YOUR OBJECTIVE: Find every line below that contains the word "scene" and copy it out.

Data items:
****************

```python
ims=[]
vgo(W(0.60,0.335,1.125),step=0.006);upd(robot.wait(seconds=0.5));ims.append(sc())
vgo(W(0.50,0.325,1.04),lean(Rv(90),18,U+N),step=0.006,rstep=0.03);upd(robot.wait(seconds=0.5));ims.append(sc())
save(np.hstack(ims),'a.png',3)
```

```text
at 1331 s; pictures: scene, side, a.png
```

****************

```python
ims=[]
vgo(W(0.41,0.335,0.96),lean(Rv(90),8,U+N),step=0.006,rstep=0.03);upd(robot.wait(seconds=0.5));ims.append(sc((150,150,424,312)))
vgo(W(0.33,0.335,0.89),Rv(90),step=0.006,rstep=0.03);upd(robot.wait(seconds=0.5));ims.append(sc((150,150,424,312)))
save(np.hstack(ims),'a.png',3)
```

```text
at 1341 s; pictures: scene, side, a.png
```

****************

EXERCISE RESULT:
at 1331 s; pictures: scene, side, a.png
at 1341 s; pictures: scene, side, a.png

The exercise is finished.